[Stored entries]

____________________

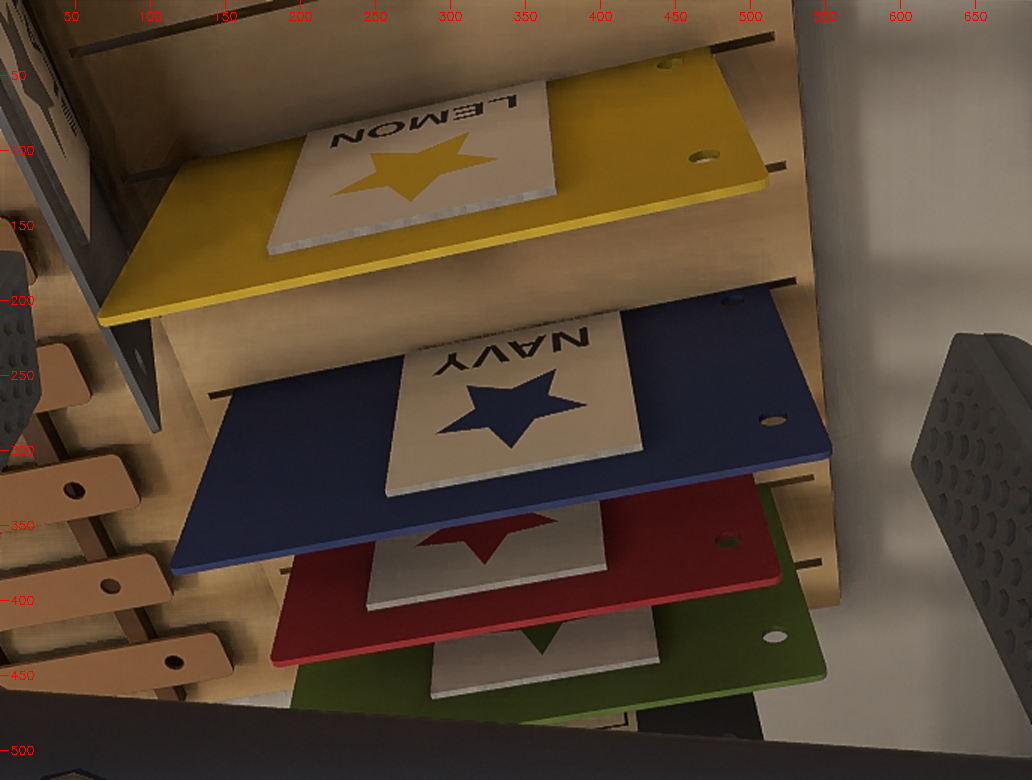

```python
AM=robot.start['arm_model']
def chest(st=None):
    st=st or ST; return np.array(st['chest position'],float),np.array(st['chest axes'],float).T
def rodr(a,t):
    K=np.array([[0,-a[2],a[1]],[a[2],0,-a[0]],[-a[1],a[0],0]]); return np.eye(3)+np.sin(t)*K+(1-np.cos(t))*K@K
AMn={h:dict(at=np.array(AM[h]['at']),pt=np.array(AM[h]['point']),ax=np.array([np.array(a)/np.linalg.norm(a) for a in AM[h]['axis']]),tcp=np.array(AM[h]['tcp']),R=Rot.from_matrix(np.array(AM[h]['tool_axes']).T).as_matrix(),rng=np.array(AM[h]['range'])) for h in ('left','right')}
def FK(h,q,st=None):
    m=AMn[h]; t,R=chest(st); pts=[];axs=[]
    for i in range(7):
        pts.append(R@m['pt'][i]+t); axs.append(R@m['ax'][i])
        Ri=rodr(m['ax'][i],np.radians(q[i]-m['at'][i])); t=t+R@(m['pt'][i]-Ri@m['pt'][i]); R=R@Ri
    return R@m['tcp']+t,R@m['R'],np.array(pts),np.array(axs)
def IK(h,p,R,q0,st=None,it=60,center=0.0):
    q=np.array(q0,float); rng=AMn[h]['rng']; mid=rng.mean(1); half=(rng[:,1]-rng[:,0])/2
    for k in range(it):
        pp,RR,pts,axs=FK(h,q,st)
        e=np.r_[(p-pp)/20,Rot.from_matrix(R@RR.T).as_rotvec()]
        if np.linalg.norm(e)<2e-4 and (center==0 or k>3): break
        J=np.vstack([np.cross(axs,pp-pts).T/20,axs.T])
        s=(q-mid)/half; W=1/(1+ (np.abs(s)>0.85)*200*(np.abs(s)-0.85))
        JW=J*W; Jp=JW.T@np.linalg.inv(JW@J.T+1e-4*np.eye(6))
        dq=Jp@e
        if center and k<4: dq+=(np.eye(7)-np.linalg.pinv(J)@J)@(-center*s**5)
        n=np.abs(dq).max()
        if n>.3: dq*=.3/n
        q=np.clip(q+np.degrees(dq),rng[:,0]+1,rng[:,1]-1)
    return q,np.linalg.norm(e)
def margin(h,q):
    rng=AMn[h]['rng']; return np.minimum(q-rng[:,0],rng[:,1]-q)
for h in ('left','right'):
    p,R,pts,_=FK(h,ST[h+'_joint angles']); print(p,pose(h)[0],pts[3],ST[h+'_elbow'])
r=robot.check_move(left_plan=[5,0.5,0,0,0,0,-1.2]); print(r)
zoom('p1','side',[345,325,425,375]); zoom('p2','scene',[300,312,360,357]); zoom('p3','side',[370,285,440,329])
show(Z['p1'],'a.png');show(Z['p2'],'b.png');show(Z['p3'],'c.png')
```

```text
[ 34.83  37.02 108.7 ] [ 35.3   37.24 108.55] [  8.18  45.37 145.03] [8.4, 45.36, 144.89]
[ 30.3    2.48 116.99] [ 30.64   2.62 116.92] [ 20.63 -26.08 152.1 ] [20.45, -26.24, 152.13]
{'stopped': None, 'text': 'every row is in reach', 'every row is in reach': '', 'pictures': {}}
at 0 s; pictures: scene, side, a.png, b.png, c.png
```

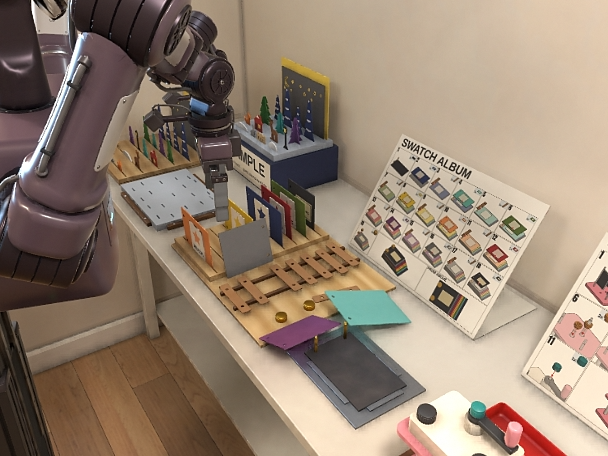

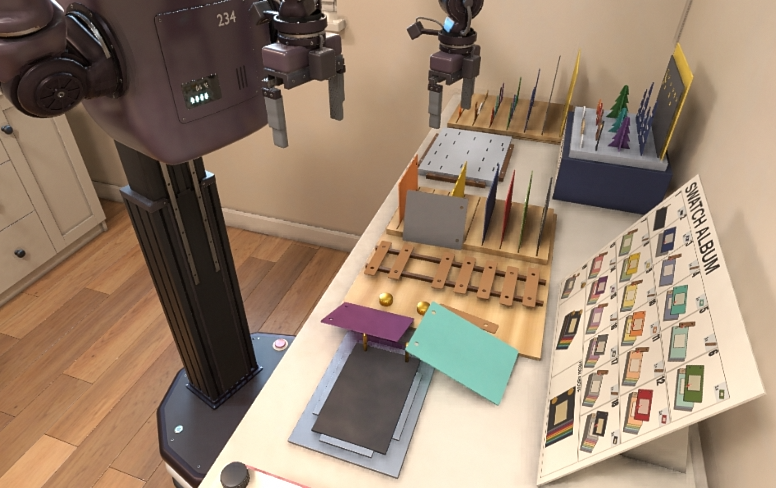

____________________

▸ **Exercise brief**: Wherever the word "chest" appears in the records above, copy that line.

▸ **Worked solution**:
def chest(st=None):
    st=st or ST; return np.array(st['chest position'],float),np.array(st['chest axes'],float).T
    m=AMn[h]; t,R=chest(st); pts=[];axs=[]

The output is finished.